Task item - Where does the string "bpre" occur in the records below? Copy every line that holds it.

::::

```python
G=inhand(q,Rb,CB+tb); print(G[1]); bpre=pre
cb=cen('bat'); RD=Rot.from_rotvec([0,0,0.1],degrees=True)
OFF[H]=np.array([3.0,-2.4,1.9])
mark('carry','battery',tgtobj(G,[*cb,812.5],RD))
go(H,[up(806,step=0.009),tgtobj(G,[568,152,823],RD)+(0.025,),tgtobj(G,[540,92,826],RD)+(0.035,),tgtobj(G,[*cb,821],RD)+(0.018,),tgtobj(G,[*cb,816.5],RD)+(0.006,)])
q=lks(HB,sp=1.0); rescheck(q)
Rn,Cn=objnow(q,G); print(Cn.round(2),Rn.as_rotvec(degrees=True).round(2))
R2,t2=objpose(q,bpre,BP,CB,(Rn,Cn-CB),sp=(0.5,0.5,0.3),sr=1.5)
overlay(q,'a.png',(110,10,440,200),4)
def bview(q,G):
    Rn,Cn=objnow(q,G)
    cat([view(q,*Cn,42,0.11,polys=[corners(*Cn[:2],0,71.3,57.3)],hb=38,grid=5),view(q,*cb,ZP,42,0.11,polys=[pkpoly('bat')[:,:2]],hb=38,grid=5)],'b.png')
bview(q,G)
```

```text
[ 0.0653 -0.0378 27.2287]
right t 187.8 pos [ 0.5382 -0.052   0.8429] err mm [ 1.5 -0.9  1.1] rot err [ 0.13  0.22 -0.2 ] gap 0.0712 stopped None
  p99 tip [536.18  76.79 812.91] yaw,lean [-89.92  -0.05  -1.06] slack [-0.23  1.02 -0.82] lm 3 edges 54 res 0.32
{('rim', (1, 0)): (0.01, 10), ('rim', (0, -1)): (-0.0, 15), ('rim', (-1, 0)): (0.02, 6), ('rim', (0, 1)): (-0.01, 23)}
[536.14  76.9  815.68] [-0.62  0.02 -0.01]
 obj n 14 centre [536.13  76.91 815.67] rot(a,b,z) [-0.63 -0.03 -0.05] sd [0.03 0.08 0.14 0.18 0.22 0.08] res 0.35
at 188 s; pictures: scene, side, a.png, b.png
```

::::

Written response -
G=inhand(q,Rb,CB+tb); print(G[1]); bpre=pre
R2,t2=objpose(q,bpre,BP,CB,(Rn,Cn-CB),sp=(0.5,0.5,0.3),sr=1.5)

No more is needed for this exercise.